Liselere getirilen yeni sistem ile hantal olan eğitim sistemimiz hareketlilik kazanacak. Bu, çok uzun süren titiz bir çalışmanın ürünü. Emeği geçen herkese teşekkür ediyorum. Bence, son derece doğru ve çağdaş bir sistem. Burada en önemli unsur öğretmenlerimiz olacak. Öğretmen yetiştirmede yapılacak değişikliklerle bu sisteme artılar katılacak. Bildiğiniz gibi eğitim sistemimizin en önemli sorunu, öğretmenlerimizin kalitesi, niteliği ve güvenilirliği. Şayet planlı bir şekilde öğretmenlerimizi bu çağa hazırlayabilirsek, bence sorunları çözebiliriz. Açıklanan liselerdeki yeni dönemde öğretmen eğitimine öncelik verilecek.
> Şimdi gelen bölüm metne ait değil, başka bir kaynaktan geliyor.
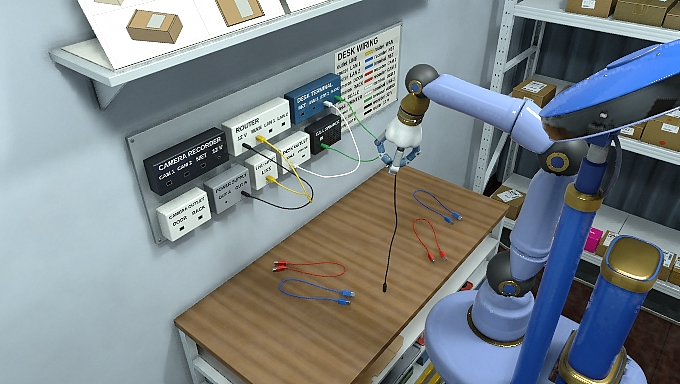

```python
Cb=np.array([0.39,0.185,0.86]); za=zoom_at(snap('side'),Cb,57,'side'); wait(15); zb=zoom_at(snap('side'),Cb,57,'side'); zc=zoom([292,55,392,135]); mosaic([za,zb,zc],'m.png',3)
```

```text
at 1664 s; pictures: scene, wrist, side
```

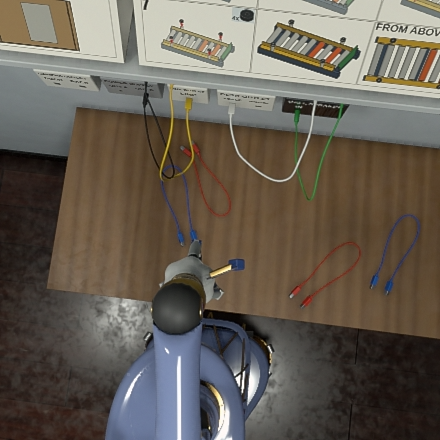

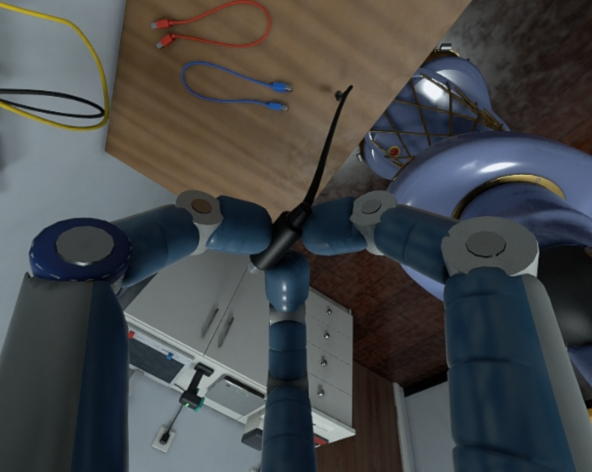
Asgari 1 senelik eğitim planlanıyor. Önce öğretmen eğitimine yatırım yapılmalı. Sınıfta öğretmenleri güçlendirmeden yeni modelin hayata geçirilmesi pek mümkün olamayacak.
Çocuklarımızı 2035'lere hazırlıyoruz. Zamanın ruhuna uymak zorundayız. 2040'larda çok farklı bir çağa gelinecek. Tekillilik çağı yaşanacak. Biyolojik, fiziksel ve teknolojik bir bütünlük yaşanacak. Beynimize çiplerin konulduğu, damarlarımızda nano robotların dolaşacağı bir dünyaya gidiyoruz. Finansal okur yazarlık, küresel farkındalıklar, bilgisayar programlama dilleri yaşamımıza girmeli. Tasarım ve beceri atölyeleri ile öğrencinin yeteneği doğrultusunda hayalleri gerçekleştirilmeli.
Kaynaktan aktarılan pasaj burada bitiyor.